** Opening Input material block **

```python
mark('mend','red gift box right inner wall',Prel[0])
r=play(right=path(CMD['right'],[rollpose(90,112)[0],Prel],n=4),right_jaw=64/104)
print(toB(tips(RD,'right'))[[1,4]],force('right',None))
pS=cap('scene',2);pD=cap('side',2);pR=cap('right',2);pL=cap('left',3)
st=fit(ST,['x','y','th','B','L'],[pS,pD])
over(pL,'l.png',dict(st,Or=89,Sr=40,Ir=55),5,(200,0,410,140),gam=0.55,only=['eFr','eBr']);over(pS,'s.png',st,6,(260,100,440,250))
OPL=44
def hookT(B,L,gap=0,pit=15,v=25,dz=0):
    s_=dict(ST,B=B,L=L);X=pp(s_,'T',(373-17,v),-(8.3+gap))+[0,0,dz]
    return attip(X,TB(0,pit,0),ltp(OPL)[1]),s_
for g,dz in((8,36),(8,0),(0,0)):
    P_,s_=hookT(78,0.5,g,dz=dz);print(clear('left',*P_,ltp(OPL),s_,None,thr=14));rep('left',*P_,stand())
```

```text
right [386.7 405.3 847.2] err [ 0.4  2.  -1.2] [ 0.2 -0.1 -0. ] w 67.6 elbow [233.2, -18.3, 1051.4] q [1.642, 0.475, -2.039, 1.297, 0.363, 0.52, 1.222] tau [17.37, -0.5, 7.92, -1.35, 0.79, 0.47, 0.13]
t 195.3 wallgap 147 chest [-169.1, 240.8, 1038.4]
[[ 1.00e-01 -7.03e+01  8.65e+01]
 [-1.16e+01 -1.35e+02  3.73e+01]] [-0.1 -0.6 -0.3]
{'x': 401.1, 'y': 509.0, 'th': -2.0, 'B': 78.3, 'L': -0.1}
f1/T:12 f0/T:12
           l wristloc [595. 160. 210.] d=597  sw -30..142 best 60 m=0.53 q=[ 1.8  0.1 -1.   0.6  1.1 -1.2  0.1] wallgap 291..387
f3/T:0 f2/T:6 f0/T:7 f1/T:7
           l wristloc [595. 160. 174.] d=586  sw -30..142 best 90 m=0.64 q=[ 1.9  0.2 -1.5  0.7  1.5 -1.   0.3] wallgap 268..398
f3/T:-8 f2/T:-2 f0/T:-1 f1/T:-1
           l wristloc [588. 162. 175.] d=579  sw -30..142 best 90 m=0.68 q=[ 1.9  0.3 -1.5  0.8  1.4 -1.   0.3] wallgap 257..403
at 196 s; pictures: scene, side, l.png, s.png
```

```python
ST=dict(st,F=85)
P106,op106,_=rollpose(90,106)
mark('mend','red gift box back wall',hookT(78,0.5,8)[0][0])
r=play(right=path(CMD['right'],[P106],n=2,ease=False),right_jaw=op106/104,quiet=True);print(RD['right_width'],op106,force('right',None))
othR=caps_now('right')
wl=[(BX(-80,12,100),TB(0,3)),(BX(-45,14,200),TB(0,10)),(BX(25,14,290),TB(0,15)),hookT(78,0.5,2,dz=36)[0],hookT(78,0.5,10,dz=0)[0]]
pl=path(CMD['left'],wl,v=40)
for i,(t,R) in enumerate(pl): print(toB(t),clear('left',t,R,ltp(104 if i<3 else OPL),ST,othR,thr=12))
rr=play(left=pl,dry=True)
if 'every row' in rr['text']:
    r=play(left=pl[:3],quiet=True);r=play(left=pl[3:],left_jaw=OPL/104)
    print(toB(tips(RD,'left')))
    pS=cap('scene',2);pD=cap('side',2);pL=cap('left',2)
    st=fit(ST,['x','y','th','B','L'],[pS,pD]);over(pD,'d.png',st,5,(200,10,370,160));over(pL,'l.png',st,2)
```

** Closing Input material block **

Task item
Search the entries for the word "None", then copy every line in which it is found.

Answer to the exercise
print(toB(tips(RD,'right'))[[1,4]],force('right',None))
    P_,s_=hookT(78,0.5,g,dz=dz);print(clear('left',*P_,ltp(OPL),s_,None,thr=14));rep('left',*P_,stand())
r=play(right=path(CMD['right'],[P106],n=2,ease=False),right_jaw=op106/104,quiet=True);print(RD['right_width'],op106,force('right',None))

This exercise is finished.